Warung kopi mungkin kampus kedua bagi mahasiswa yang merasa terkekang di dalam kampus. Tidak dipungkiri memang, kegiatan yang ada di dalam kampus seolah menekan mahasiswa  menjadi "budak" akademis yang menelantarkan bahkan mematikan sikap kritis dan kepekaan yang seharusnya dimiliki mahasiswa. Di warung kopi manusia bebas memiliki pikiran seliar apapun namun paham tanggung jawab. Pembicaraan mulai dari ideologis, sosial, ekonomi, bahkan politik di bedah dengan banyak kepala. Dari sana akan diperoleh pelajaran berpikir, peduli, dan mengolah emosi hingga ditemukan jawaban hasil olah pikir dan olah rasa.Tidak ada hujatan keras tentang perbedaan, tidak ada sanksi tertulis tentang jiwa yang mencoba memetakan peradaban. 

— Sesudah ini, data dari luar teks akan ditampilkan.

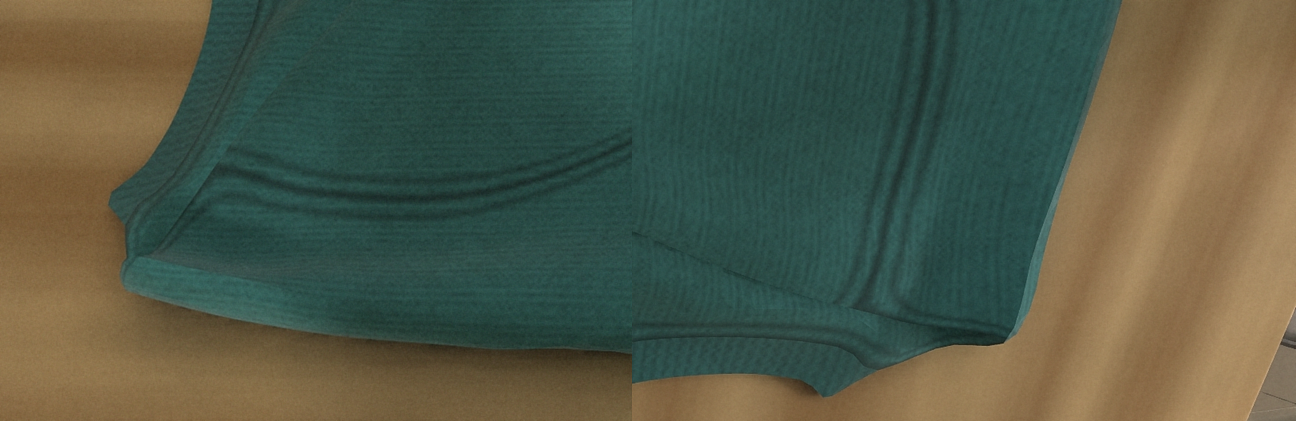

Kafein dalam kopi bukan hanya sekadar membuat melek mata lahir, mata batin pun dibuatnya melek lebih luas. Dibuatnya otak bekerja mengidentifikasi lebih dalam isu-isu sekitar yang mengusik jiwa. Apapun masalahnya, bagaimana perkembangan isunya, dan siapapun pemimpinnya kedai kopi selalu menjadi tempat yang tak akan pernah basi informasi. Satu isu yang sama akan dibahas dari perspektif yang berbeda menurut sudut pandang dan latar belakang kehidupan yang general. Mulai dari sudut pandang bapak-bapak kampung yang menyampirkan sarung di leher sebelum berangkat ronda, hingga politikus berdasi merah dengan sepatu pantofel mengkilatnya, atau mungkin mahasiswa seperti kita dengan kantung mata tebal hitam mempesona sebagai saksi perjuangan mengejar akademis juga mengejar dunia aktivis.

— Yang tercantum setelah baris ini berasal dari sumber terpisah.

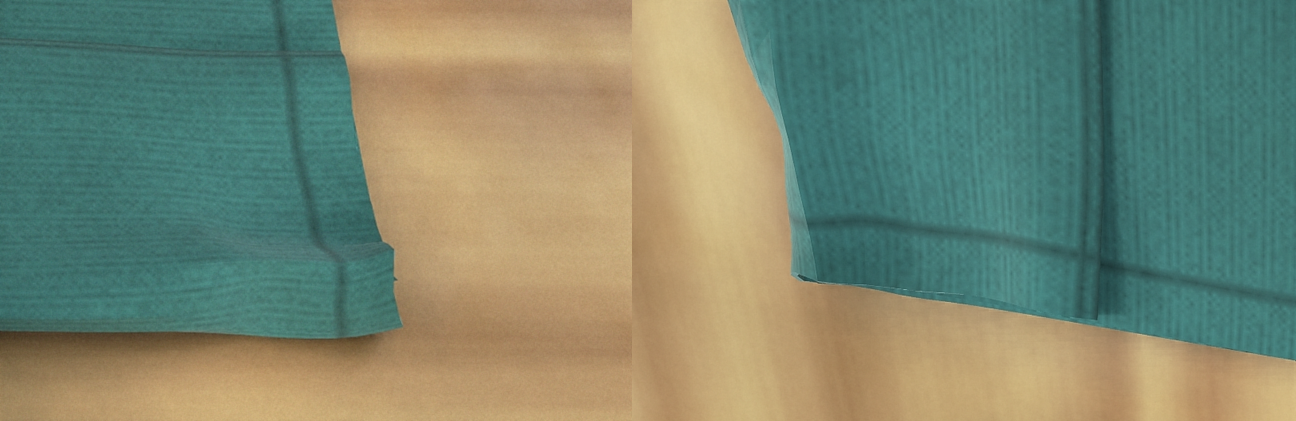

Warung kopi seolah seperti institusi yang berdiri dari kebutuhan banyak orang. Kebutuhan sang penjual akan cuan, kebutuhan pecinta kopi akan hasratnya bercinta, kebutuhan golongan manusia haus diskusi, kebutuhan sosialita akan pemenuhan nafsu foto-foto kalimat bijak di cangkir kopi, hingga golongan politikus petinggi negeri. Institusi ini tidak memerlukan birokrasi yang rumit, tidak memerlukan syarat khusus jumlah pengikut instagram atau jumlah perolehan persen suara rakyat. Tidak pro kanan tidak pro kiri, bisa kontra kanan mungkin kontra kiri. Semuanya memiliki hak istimewa menyampaikan secara terhormat dan saling menghormati. Masalah sosial, ekonomi, budaya, politik hingga konsep Ketuhanan dapat ditemukan di antara nikmat seruputan kopi. Walaupun tak jarang gebrakan-gebrakan meja akibat perbedaan pendapat kadang tak dapat dihindarkan. Tapi percayalah itu adalah alunan bagian dari pemanis alami dari pahitnya kopi hitam pekat. 

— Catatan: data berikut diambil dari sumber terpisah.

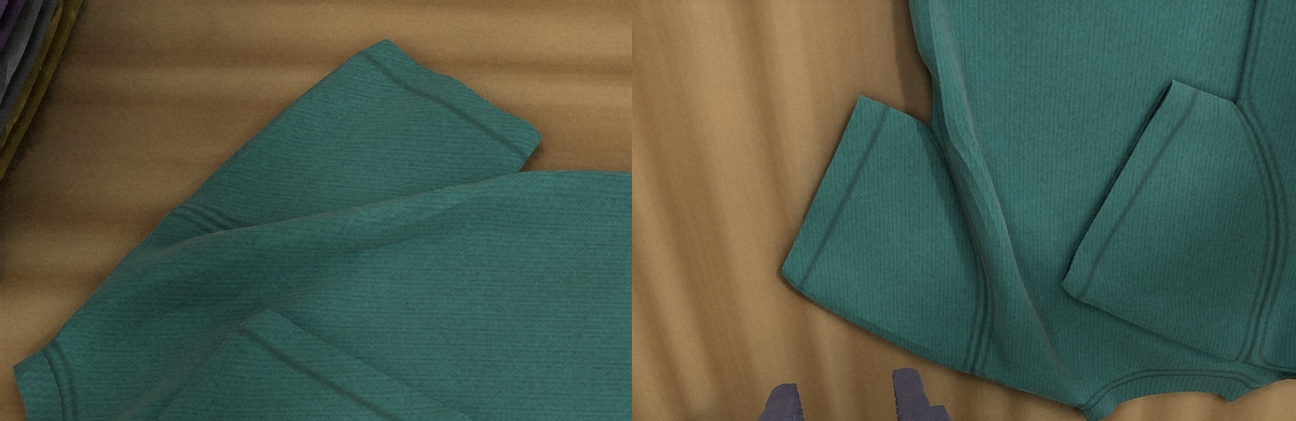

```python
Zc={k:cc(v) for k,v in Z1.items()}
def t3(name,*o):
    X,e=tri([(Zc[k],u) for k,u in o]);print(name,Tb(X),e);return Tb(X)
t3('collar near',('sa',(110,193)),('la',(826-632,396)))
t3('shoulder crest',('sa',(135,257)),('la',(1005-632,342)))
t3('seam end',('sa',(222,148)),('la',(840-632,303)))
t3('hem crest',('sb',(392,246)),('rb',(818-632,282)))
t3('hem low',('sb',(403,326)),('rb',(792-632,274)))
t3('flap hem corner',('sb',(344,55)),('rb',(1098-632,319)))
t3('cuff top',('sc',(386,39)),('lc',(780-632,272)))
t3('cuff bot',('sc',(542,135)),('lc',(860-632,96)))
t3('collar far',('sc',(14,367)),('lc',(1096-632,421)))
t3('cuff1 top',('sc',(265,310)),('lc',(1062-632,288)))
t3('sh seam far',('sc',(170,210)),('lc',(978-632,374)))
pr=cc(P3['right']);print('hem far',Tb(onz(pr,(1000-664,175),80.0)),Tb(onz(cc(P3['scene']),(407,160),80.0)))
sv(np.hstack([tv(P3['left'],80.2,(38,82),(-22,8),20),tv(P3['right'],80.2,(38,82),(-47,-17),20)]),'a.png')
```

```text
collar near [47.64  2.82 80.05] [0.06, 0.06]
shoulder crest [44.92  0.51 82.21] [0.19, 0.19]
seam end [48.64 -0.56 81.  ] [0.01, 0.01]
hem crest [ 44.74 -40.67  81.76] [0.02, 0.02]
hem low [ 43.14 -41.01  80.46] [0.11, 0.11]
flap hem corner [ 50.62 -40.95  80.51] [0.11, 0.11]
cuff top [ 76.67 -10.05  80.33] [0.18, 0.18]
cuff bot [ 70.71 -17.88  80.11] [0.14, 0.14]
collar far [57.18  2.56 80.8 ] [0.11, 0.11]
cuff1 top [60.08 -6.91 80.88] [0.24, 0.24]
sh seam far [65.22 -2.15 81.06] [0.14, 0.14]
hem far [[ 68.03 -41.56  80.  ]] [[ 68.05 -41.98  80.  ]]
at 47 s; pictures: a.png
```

Dari secangkir kopi hitam pekat dengan asap mengepul hingga mulai mendingin, diskusi indah antara satu sama lain tak terhenti sampai lahirlah pemikiran unggul.  Dari sudut warung kopi ini lah salah satu pemikiran tentang peradaban dimulai. Tentang untuk menjadi manusia tidak egois yang hanya berjibaku pada tugas akademis. Keluar dari zona manis mencari jalan menyirami jiwa kritis dengan logis walaupun agak mengkis-mengkis. Bukan tentang espresso atau cappuccino, robusta atau arabika, mahasiswa biasa atau aktivis kampus. Asal kau adalah pemuda yang luar biasa yang siap mengguncangkan dunia seperti kata Bung Karno, kau wajib duduk ngopi dan memikirkan negeri.